Я понимаю, что Аксенов не питает к герою, не питает к Стальной птице ни малейшей симпатии. Но ведь симпатия и восхищение – вещи разные. В какой-то момент восхищение здесь есть. Ну и потом: все эти герои – Велосипедов, Малахитов, в огромной степени и Саблер в «Ожоге» – они не из российского проекта взялись, а из проекта советского. Это дети великого разочарования. Но в этом великом разочаровании они, как ни странно, обретают себя.

«Рандеву» – это, конечно, рандеву с русской историей, со Смердящей дамой, с Пиковой дамой русской истории. И тот, кто пытается к ней как-то приспособиться, – это Ю.Ф. Смеллдищев, такой классический конформист, более жидкий вариант которого появляется в Кузенкове. Пожалуй, конформистов Аксенов ненавидит даже больше, чем тех дьяволов, которые склонили этих людей к конформизму. Те все-таки дьяволы, а эти вообще какие-то черви, глисты.

Но несомненно для меня одно (что хотите со мной делайте): Аксенов не был очарован советским проектом, но те люди, которые появились на излете советского проекта, которые пережили разочарование в нем, которые из этой трагедии, из этого ожога попытались себя поднять,  – вот это его герои. Это люди, которые обманулись и попытались себя восстановить с нуля. Вот так бы я сказал.

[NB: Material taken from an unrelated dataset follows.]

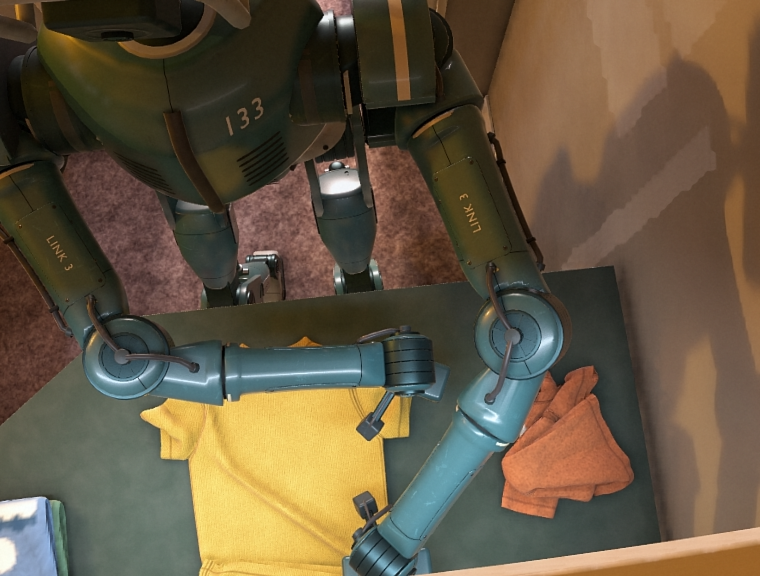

И здесь, конечно, не Лучников настоящий герой, а Маста Фа, который прошел через искушение Крымом и пошел дальше. Я думаю, что разочарование (даже не разочарование, а самоотрицание, полная попытка переписать себя с нуля) – это бесценный экзистенциальный опыт. И вот поэтому «Ожог» – такое мучительное произведение. «Но, право, может только хам над русской жизнью издеваться…», – там  не просто так поставлен эпиграф из Блока. Да, русская жизнь омерзительна, жестока и зловонна, но издеваться над ней нельзя, потому что из разочарований в ней может вырасти в конце концов и творческий подвиг и великое искусство. 

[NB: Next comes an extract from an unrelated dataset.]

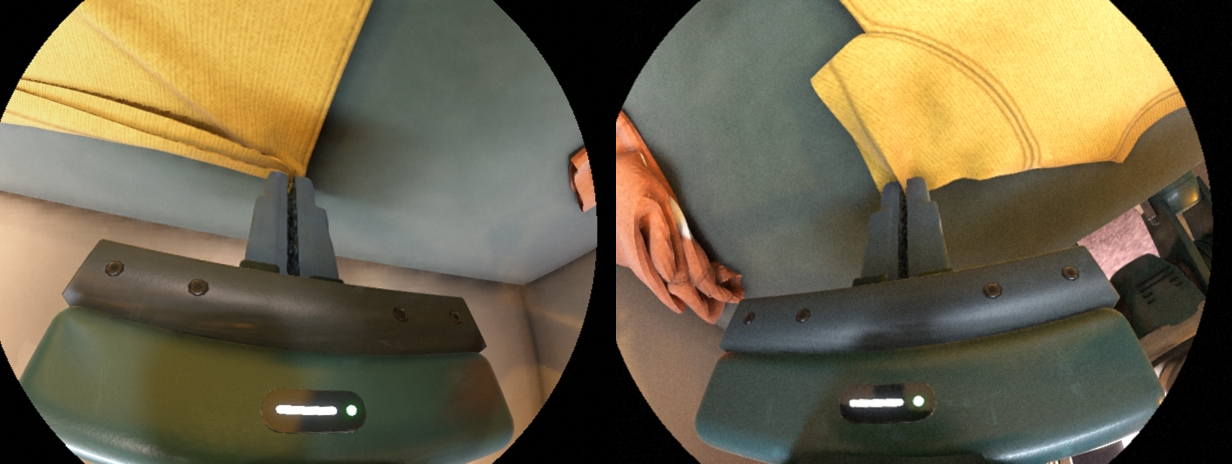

Вот на что я сейчас уповаю: тот ожог, который мы переживаем сейчас, пожалуй, равных в русской истории не имеет.  Мне особенно нравится в «Ожоге» то, что герой разделился на пять ипостасей. С чем это связано? Конечно, это не внутренние личности, они же не разные. Это один герой в разных обстоятельствах. Почему он разделился? Могу сказать. Это то же самое,  о чем написала тогда Матвеева, «Был человек раздвоен»:

Я, говорит, не воин,

Я, говорит, раздвоен,

Я, говорит, расстроен,

Расчетверён,

Распят!

Это утрата внутренней цельности. Утрата внутренней цельности происходит по понятным причинам: цельность такой личности обречена, она начинает говорить от своего имени, договариваясь до того, что ее помещают либо в тюрьму, либо в психушку, либо в лучшем случае в эмиграцию. Отсутствие цельности, эта размноженность, эта распятовость,  – это примета, конечно, декаданса, советского декаданса. Как сказано у той же Матвеевой: 

Но знаешь?- этой ночью

К тебе придут враги:

Я вижу их воочью,

Я слышу их шаги…

И все: собрал свои внутренние части и срастил их как-то. То есть эта внутренняя цельность в конечном итоге все равно обрелась, она появилась. И написание «Ожога» как раз и было прощанием со всякого рода конформизмом, это было отрывом. Тот, кто уходит в этот отрыв сегодня (это не обязательно отъезд, это прощание с иллюзиями, с архаикой, с тем, за что мы цепляемся в окружающих); те, кто переживают этот ожог сейчас, читая книгу Аксенова, могут подивиться величию этого экзистенциального опыта.

Я уж не говорю о том, что «Ожог» гениально написан. Понимаете, особенно грандиозны, конечно, магаданские сцены с Толей фон Штейнбоком. Но они неплохи были бы, знаете, не сами по себе. Но он не стал же писать мемуарную книгу. Он написал книгу о том, как этот ожог сказывается в нем сейчас. У Саблера свой ожог, он прислонился к трубе во время выступления и не заметил этого, потому что в экстазе был. Кстати, лучшее, что есть книге – это поэтические джазовые импровизации.

Иными словами, сделать из ожога высокую культуру способны не все. Те, кто это сделал, себя обессмертили. Спасибо, до встречи через неделю. Пока.